We were seated, courtesy of my Dad’s Morgan Guaranty Trust Company hosts, in a lower level box, right field line, which offered a view directly into the Yankee dugout. The reported absence of Joe DiMaggio, who was attending his mother’s funeral in San Francisco, while disappointing, did not curtail our collective excitement.

The Yankees were closely trailing the Cleveland Indians by a score I’ve long since forgotten, when in the bottom of the 6th came this resonating intonation by the public address announcer: “Now batting for the Yang-kees … Number 5 … Joe Di-Mag-gi-o.” And from the dugout, “Joe D.,” unexpectedly emerged, practice-swinging two bats. The crowd stood and gave him affectionate “welcome back” applause. He took one, maybe two, pitches before lining a double to right-center that keyed the Yankees’ winning rally.

June 1951 was Bob Sheppard’s third month at the mike, DiMaggio’s last season as a player and Mickey Mantle’s first. I would not learn Bob Sheppard’s name until some months after his Sept. 5, 2007 final appearance, when he, approaching 97, was reported to be in failing health. From Opening Day, April 17 1951, to his last game, Bob Sheppard’s voice had spanned over 56 years of New York Yankees baseball. Remarkable!

My second Bob Sheppard recall, from Friday night, Oct. 13, 1978, has, for me, always been more compelling, perhaps because that Game 3 of the 75th World Series, Yankees at home, down 0-2 to the L.A. Dodgers, was the only World Series game I’ve ever attended.

I’d been in New York City that day with my client, Genuine Parts Company (majority owner of NAPA). My only son, Jonathan, then 15, arrived on a late-afternoon flight from Atlanta. We were hosted by one of his godfathers (and my Princeton classmate), Neil Chrisman, a vice president at The Morgan Bank. Our upper deck seats looked almost straight down on third base, where Graig Nettles would turn in what many baseball experts consider to be the most outstanding single-game performance in World Series history by a third baseman. [After the Yankees’ 5-1 win, Dodger Manager Tommy Lasorda grumbled, “That guy (Nettles) saved ‘em six runs!”]

In batting practice, “Reg-gie! Reg-gie!” as “Mr. October” launched eight straight, most of them into the upper deck. The starting lineups were announced and then the 56,447 in attendance quieted down into an expectant pregame buzz.

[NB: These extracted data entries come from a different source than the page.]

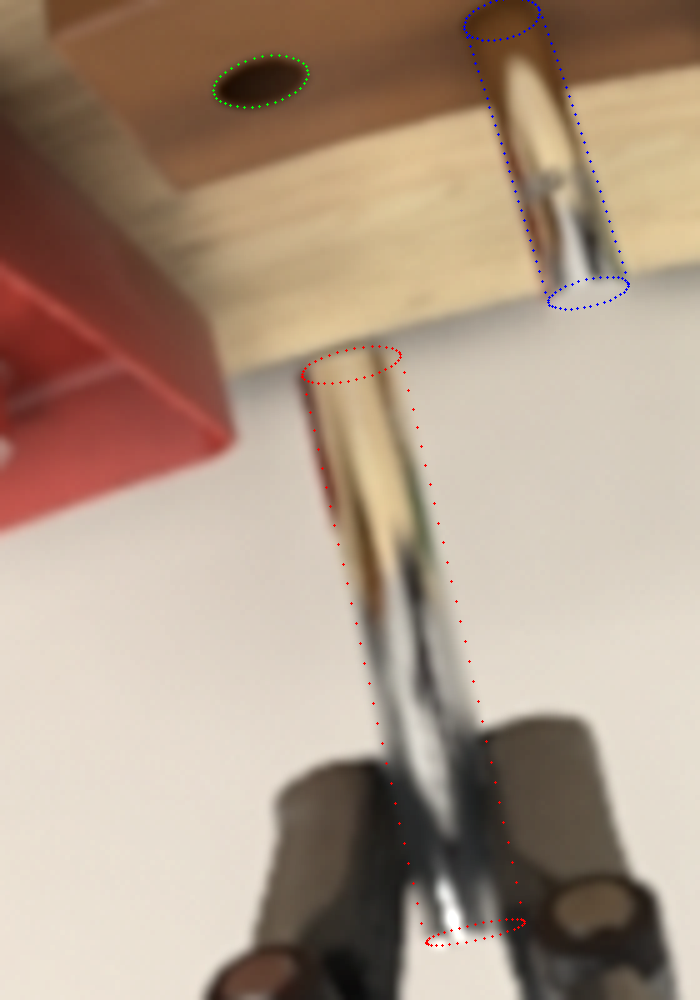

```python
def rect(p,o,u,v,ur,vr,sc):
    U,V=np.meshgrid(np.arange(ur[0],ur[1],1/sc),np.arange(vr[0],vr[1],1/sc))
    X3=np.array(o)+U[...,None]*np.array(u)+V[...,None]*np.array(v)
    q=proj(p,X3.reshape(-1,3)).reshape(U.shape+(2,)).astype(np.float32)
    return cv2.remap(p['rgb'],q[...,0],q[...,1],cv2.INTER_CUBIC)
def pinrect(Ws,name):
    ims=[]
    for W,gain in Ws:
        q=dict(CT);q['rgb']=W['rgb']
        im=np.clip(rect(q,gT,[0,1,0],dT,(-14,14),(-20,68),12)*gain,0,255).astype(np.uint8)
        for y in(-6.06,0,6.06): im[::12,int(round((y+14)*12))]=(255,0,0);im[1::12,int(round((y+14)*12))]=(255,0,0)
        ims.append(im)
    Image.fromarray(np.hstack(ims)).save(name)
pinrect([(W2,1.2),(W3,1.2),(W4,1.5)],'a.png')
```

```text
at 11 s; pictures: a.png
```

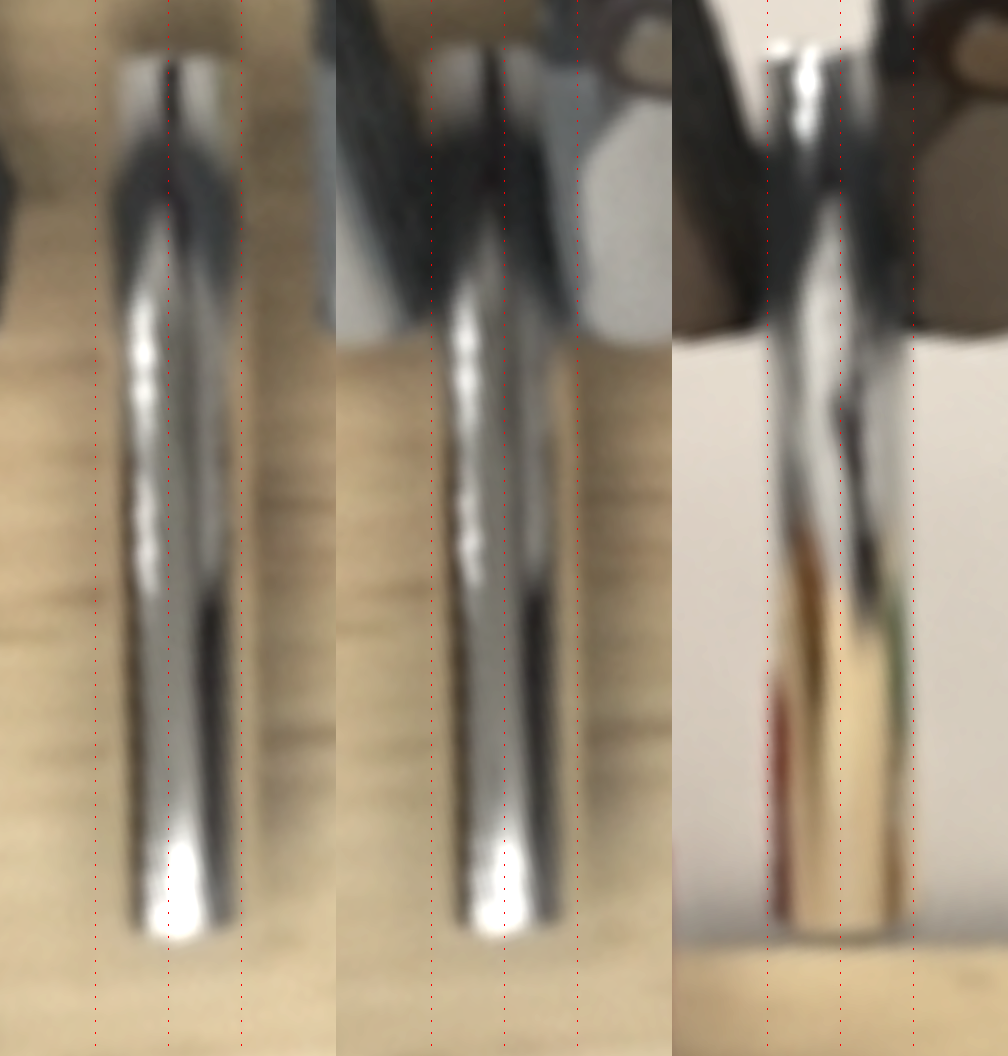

“Ladies and gentlemen …” came this dramatic introduction, reverberating through the caverns of Yankee Stadium as only Bob Sheppard could have signatured, “Let’s have a big New York welcome … for the Yang-kee Clip-puh … Joe … Di … Mag … gi … o!” And from the owner’s box to the right of home plate stepped the dapper-as-always DiMaggio to throw out the first pitch. My half-nuts reaction embarrassed Jonathan, who challenged, “Dad, what’s the big deal?!” Undaunted, I enthused, “Son, don’t you understand? That’s  “Joe D.!” Since that night, I haven’t visited Yankee Stadium – old or new.

Nearing the end of the 2009 baseball season, I descended from the Falcon Field press box (torn down one year later by the EduCrats) with my friend and booth partner, scoreboard operator Jay Sabanosh. Baseball parent (and former New Yorker) Greg Clifton, whose son Greg, a relief pitcher, would be honored as “Most Outstanding Team Player,” greeted me, “Well, here comes the Bob Sheppard of the Falcons!” Acknowledging what I accepted as his intended compliment, I replied, “Thanks, Greg. I always try to give my best Bob Sheppard imitation.”

We shall never hear another like him.